Eighth.. Inventory. The plaintiff claims that in making the inventory at the end of the last year the defendants undervalued the stock on hand by the sum of $20,502.56. The contract between the parties provided that the stock should be taken at the end of last year in the same manner as in previous years. In previous years the stock had been valued at the estimated selling price.
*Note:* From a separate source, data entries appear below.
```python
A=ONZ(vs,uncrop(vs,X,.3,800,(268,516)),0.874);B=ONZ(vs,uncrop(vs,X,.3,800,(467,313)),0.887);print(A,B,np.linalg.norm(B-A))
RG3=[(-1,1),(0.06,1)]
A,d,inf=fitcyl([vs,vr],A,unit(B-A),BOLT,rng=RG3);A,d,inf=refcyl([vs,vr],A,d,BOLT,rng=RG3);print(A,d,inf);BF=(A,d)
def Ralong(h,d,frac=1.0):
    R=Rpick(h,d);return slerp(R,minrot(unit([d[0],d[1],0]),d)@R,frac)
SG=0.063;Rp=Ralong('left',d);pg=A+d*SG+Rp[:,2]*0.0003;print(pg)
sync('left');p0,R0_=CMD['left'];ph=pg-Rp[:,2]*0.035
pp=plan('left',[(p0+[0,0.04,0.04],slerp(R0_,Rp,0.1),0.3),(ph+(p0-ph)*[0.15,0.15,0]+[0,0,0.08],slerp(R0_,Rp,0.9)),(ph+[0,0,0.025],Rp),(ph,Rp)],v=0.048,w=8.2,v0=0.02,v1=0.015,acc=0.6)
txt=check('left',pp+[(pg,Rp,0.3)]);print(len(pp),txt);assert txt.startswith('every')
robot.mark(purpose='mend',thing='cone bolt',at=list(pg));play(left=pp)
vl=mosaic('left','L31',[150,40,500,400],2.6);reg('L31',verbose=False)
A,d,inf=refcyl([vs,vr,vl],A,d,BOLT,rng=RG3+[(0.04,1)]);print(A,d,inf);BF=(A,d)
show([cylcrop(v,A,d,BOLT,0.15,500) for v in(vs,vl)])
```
The defendants made it up for the close of the last year at cost price, and the plaintiff claims that, if taken as it had been in previous years, it would have exceeded the sum at which it was taken by the amount above stated, making a difference to the plaintiff of $2,050.25. The supplemental statement in the defendants’ books, in which they credit the plaintiff with the estimated profit on the sale of stock on hand, gives the plaintiff credit for all which he can fairly claim. He would be fairly chargeable with the cost of manufacture and of sale and delivery, as stated in the supplemental statement. There is nothing to show that the inventory was not fairly taken, or that the plaintiff is entitled to any credit for the stock on hand which the defendants have not allowed to him, so that the plaintiff's claim of $2,050.25 in that regard must be disallowed. The amounts with which the plaintiff has sought to surcharge the defendants’ account, and which I have decided were properly charged in defendants’ books, are as follows: For taxes, etc., $4,950.52; repairs to casks, etc., $14,263.48; rebates, etc., $4,000: bad debts, $4,593.84; inventory of last year, $20,502.56; aggregating $48,310.40. I have also decided that the account is chargeable for wear and tear of the original plant with $29,309.45, malting a total of $77,619.85, ■of which 10 per cent., or $7,761.98, is chargeable to the plaintiff, an amount ■exceeding by about $1,000 the sum claimed by the plaintiff. It follows that the defendants’ motion should be granted, and the complaint is therefore dismissed, with costs. Wm. O. Traphagen, Referee.
New York, March 20, 1891.
Argued before FREEDMAN and GILDERSLEEVE, JJ.
J. McMahon, for plaintiff.
A. J. Dittenhoefer, for defendant Shook.
Gratz Nathan, for defendant James Everard.

Opinion:
PER CURIAM.
The judgment should be affirmed, with costs, upon the opinion filed by the referee.